Thursday, 13 December 2007
fox news interview
AMY KELLOGG, FOX NEWS CORRESPONDENT (voice-over): Familiar scenes in an unfamiliar setting. Al Qaeda operatives training in the mountains of North Africa, a region known as the Maghreb, that has seen its share of political turmoil, but largely avoided the excesses of the global jihadist movement, until now.
CAMILLE TAWIL, ALGERIAN TERRORISM EXPERT: This al Qaeda is able to attack Western interests, especially American interests anywhere whether that's in North Africa itself or in Europe or any other place. They will not hesitate to do so.
KELLOGG: Al Qaeda's North African branch is centered in Algeria, 45 minutes from Europe by plane. Some fear there may now be a southern front in a war that has largely pitted east against west.
MAHMOUD BELHIMER, ALGERIAN JOURNALIST: They are looking for the propaganda.
KELLOGG: Mahmoud Belhimer says the group knows that if it attacks foreigners, that will make headlines around the world. So far, attacks by al Qaeda in North Africa have been in Algeria on both western and government targets. But the group has been active and has brought violent jihad in Algeria, something this country has dealt with since the `90s, to a new level with the advent of suicide bombings.
The high unemployment here is no doubt a contributor to the terrorism phenomena. But experts aren't altogether sure how much Algerian terrorism has to do with frustration here at home and how much of it is about anger at events abroad.
ROBERT FORD, US AMBASSADOR TO ALGERIA: The recruitment efforts are aimed heavily at young Algerian men. They are specifically targeting young men who feel resentment at the lack of economic opportunity and who also respond to a sort of anti-American sentiment. They often tie in, for example, the Iraq war.
KELLOGG: That's why the U.S. ambassador to Algeria spends much of his time trying to explain to people in the region why the U.S. is trying to bring democracy to Iraq.
And the U.S. is also looking at ways to help Algeria shore up its economy.
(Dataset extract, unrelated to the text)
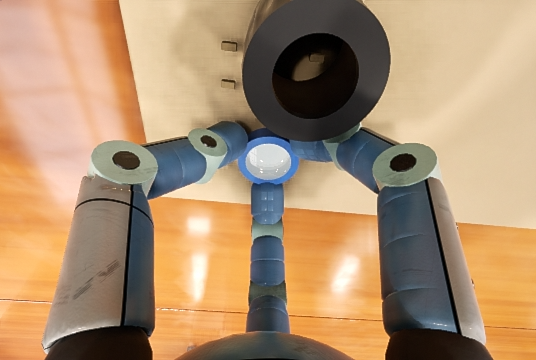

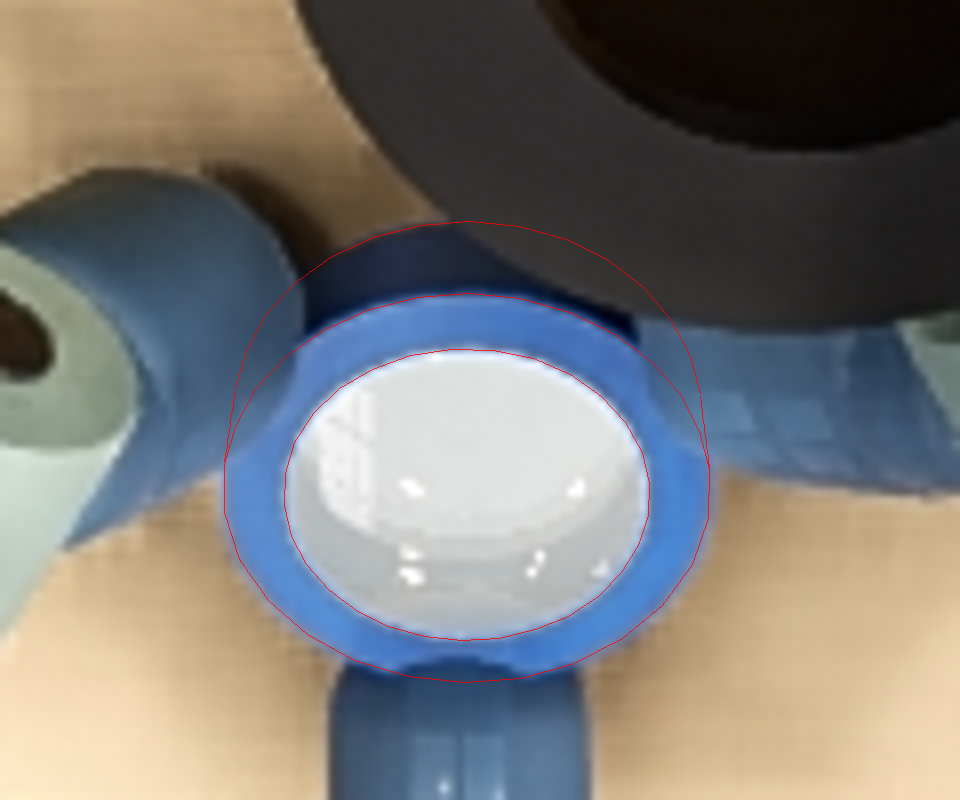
This young man hanging around the market says his dream job is any job at all.
This woman explains that the hopelessness associated with the economic situation leaves young people vulnerable.
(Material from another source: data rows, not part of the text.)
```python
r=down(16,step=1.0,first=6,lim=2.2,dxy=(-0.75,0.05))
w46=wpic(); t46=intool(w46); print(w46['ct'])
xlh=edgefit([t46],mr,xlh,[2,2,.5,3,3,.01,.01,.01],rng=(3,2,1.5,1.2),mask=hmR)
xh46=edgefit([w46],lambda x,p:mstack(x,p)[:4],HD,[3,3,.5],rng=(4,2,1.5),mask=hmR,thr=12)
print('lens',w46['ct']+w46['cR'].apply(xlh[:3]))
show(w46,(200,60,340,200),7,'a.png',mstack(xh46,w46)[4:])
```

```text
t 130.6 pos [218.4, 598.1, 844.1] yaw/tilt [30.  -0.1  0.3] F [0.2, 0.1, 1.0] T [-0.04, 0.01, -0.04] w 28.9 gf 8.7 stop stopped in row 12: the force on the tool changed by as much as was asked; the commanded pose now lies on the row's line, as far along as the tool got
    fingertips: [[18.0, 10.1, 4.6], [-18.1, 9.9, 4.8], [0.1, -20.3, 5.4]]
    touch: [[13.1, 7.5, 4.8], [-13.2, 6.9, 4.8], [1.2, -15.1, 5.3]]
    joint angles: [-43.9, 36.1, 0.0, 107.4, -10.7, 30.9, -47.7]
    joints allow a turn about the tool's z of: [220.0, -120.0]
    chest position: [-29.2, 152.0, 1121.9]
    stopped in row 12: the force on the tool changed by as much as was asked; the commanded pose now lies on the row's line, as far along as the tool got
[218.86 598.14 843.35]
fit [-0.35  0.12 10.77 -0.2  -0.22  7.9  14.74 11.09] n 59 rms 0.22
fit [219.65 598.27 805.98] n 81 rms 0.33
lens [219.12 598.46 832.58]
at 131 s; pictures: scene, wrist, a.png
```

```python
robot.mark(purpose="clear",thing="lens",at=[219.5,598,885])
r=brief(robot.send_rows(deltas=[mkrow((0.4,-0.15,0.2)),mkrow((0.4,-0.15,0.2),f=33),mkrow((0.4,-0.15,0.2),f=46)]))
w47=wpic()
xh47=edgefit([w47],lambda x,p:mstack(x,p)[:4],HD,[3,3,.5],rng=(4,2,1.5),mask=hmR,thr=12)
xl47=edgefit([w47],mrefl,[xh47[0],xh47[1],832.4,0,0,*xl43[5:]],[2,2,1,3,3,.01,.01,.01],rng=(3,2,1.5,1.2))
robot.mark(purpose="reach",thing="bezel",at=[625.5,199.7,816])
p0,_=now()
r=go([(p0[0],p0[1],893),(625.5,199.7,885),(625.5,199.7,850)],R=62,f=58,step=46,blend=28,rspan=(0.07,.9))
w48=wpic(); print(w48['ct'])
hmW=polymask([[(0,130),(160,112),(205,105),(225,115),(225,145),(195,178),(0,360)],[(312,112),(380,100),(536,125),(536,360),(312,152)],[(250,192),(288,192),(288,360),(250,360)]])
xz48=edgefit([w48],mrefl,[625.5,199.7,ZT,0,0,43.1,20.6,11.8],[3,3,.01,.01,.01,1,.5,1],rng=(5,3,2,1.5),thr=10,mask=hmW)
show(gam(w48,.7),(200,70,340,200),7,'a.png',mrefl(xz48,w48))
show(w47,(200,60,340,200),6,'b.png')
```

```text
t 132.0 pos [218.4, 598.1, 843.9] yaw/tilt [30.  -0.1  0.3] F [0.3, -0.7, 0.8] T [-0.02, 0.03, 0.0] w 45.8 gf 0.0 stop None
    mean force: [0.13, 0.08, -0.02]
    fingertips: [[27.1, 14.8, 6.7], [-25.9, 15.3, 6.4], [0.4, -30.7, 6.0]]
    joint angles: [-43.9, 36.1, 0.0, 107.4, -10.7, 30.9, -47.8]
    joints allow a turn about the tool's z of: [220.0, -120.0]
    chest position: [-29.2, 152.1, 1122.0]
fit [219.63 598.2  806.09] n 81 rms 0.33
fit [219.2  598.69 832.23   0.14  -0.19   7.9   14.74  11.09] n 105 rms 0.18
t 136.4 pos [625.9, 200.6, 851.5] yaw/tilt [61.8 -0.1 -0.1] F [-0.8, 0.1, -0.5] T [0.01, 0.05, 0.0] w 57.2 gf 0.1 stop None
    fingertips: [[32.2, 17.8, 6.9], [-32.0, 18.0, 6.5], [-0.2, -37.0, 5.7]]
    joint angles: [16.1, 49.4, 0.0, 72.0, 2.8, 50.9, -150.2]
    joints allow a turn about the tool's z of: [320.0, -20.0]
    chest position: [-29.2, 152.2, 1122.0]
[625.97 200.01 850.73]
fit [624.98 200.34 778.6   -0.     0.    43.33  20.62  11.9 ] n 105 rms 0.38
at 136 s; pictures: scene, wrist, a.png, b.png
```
The government has been hunting jihadists down in their mountainous hideouts, but the problem is there are still some no-go zones in very porous borders. Al Qaeda in the Maghreb is being monitored closely by Algerian, European and U.S. security forces who are increasingly fine tuning their methods of international cooperation to combat what has the potential of being a dangerous new front in the war on terror. In Algiers, Amy Kellogg, FOX News.